It kept going down and Jerry finally decided to water the lawn, which was Mac's task. At seven-thirty Celestine said from the doorway, "I thought Mr. Mac was coming home early. Shall I put the steak on or not do you think?"
"I'll eat now," Jerry said.
"Ain't you going to wait for Mr. Mac?" asked Celestine.
"No — no."
At the table she couldn't eat. She
said, "Celestine, do you think there's anything wrong with the telephone?"
"No, ma'm," Celestine said. "Telefoam's all right."
After dinner, she put up the card table and sat down with her back to the phone. If I don't look at it or think about it until I finish one game of solitaire, it will ring. The quickest, easiest kind and even when she cheated it wouldn't come right. After the third game, the telephone rang. Jerry knocked over a chair getting to it, but it was the wrong number. She called up the operator then and said things to her about getting people dashing around the house answering the wrong number. "You better test the phone," she said. "Maybe if somebody tries to call it, they will get some other number."
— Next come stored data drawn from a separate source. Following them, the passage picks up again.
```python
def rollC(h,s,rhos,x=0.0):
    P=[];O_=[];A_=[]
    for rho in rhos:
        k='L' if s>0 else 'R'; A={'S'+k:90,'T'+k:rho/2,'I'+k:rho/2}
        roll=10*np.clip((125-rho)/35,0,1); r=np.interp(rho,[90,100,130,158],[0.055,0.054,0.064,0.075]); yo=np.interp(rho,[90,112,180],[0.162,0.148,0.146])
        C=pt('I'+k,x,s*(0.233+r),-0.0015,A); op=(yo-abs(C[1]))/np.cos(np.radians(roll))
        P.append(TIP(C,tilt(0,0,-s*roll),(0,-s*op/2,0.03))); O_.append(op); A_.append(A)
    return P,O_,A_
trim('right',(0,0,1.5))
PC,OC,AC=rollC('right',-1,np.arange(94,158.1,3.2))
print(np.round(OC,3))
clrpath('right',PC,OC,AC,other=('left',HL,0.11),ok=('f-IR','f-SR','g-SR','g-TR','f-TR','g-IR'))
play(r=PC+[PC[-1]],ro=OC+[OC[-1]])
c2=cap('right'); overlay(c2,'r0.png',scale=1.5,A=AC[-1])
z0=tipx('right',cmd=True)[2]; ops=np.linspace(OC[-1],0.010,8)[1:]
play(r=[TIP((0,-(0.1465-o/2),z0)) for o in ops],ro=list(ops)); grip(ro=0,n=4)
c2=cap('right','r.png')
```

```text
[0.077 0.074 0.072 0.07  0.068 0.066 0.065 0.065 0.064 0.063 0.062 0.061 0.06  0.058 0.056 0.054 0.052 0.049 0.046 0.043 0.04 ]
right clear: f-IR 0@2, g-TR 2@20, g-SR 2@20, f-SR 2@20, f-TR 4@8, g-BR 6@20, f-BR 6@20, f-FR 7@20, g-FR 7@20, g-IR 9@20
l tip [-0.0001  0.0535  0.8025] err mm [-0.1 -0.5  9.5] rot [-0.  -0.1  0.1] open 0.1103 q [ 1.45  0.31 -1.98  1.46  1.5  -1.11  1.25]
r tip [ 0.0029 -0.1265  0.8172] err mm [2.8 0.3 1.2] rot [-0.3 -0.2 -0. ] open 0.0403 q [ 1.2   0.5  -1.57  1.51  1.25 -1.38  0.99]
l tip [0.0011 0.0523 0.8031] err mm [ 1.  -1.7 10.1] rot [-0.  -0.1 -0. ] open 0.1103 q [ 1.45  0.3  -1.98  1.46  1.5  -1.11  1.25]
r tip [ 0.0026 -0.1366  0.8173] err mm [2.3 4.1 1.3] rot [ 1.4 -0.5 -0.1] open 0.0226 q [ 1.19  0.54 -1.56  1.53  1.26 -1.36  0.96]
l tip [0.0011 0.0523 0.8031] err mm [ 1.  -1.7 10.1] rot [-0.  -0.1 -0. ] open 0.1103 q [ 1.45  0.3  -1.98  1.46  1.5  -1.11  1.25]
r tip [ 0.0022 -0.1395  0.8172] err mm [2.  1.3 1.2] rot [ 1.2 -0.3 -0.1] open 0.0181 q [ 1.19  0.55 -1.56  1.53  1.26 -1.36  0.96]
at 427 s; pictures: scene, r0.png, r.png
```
The test shrilled. The phone was okay.
When she had read eleven pages without knowing what was on any of them, she called Mac's office. No one answered. The clock said 10:30 and she turned it to the wall. Once she heard a car stop and a man's voice and she ran to the window, but it was only Celestine's Bill saying good-night. Celestine came in, grinning sheepishly.
"You want anything?" she said. "You ain't been crying, is you?"
An awful thought came over Jerry. "You don't think he's been hurt or anything, do you? Maybe his car — oh no, no — he couldn't — "
"There now," said Celestine, "the times I imagine some no-account man laying out there 'it his head mashed in — " she laughed, richly, "and then fine out for sure they was gallivanting!"
Celestine padded upstairs and Jerry went back to her solitaire.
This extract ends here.